A boycott from over 250 advertisers could cost Google $750 million in 2017, according to a Statista report quoting Nomura. Nomura has lowered its 2017 revenue forecast for Google by 7.5 percent.

Putting Things In Perspective

For many companies, a $750 million hit could mean an end to their business. But not for Google. Google's ad revenues, net traffic acquisition cost, totaled $63 billion in 2016, with the potential for $70 billion in 2017. The potential $750 million in foregone revenues would represent 1.07 percent of Google's total ad revenues.
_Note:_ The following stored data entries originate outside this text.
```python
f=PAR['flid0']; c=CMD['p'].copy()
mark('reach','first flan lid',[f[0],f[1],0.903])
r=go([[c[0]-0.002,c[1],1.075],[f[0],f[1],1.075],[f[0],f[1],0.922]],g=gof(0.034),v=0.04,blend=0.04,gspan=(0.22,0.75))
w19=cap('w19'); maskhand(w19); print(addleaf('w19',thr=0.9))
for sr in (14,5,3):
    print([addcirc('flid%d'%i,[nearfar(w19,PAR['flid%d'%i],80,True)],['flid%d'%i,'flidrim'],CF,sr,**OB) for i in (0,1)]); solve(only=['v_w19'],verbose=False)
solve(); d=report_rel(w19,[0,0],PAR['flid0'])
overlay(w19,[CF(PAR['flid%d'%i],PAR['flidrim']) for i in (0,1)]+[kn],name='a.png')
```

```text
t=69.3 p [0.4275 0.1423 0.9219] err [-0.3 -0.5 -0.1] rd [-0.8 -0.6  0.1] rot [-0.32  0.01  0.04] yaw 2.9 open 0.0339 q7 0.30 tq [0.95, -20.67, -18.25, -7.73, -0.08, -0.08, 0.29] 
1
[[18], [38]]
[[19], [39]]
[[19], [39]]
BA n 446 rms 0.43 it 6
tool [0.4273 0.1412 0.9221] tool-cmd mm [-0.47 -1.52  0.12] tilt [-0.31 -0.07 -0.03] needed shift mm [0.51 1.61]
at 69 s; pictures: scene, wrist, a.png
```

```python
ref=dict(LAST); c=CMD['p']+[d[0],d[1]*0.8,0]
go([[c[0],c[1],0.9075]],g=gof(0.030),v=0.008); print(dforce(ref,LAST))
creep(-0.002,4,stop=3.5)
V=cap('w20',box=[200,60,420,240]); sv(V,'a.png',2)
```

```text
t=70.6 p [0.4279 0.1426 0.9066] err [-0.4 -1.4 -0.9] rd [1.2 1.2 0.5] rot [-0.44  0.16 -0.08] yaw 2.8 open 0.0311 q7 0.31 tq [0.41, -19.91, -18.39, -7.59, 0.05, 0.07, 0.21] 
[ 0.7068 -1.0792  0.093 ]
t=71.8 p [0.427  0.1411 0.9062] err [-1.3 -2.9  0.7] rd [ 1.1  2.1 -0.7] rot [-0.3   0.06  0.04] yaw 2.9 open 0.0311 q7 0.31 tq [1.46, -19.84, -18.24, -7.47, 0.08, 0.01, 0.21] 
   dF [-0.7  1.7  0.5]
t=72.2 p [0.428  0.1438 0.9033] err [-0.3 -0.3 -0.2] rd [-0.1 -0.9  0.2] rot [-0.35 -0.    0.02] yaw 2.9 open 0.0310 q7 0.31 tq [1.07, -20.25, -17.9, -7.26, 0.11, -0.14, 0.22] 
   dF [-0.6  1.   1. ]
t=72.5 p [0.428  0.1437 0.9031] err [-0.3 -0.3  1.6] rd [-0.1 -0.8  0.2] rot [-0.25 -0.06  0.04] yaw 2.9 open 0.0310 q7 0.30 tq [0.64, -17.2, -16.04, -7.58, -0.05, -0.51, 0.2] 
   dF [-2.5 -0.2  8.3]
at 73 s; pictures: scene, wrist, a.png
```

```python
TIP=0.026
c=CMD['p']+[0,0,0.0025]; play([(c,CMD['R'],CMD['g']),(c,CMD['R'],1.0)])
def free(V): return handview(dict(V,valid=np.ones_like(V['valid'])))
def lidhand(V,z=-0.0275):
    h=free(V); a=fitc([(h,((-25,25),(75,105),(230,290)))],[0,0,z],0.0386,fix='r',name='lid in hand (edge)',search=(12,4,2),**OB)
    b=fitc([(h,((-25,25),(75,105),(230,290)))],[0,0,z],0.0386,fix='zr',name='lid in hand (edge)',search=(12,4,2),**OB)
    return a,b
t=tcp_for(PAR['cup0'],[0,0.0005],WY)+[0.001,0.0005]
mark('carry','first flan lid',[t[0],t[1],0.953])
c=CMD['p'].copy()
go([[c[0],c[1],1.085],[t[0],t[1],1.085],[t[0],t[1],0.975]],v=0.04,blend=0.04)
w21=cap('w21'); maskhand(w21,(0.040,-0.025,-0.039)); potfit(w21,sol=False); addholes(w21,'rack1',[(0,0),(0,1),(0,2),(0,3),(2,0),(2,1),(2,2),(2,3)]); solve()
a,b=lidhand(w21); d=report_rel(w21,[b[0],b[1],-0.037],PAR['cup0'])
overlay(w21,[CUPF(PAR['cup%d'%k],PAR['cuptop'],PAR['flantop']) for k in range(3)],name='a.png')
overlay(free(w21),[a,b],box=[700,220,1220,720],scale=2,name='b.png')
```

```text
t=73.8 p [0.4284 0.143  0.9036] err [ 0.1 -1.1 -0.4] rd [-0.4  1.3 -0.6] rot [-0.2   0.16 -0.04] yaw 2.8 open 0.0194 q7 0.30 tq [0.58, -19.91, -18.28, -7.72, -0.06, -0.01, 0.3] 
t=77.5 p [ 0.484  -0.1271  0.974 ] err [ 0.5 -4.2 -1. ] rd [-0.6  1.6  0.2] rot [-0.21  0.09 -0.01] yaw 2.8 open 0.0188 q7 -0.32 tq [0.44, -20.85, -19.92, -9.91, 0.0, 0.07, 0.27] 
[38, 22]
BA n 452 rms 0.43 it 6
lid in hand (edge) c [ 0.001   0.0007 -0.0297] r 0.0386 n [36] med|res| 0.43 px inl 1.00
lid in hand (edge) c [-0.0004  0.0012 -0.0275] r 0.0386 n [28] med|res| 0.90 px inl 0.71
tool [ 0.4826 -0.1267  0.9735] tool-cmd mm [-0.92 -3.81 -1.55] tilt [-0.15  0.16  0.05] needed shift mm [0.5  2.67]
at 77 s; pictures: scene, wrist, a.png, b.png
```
Here is the comparative chart prepared by Statista of Google's ad revenues, with and without the impact of a boycott:

Infographic: A Drop in the Bucket? | Statista

Source: Statista

Leaving No Stone Unturned

Philipp Schindler, Google's chief business officer, outlined in a blog post measures that would give brands more control over where their ads appear. They include:

  • Raising the bar for Google's ad policies. This includes removing ads more effectively from content that attacks or harasses people based on race, religion, gender or similar categories. The company intends to tighten safeguards to ensure that the ads show up only against legitimate creators in its YouTube Partner Program.
  • Increased brand safety levels and controls for advertisers. The company intends to achieve this by evolving safer defaults for brands, offering simplified management of exclusions and more fine-tuned controls.
  • Increasing resources, accelerating reviews and improving transparency.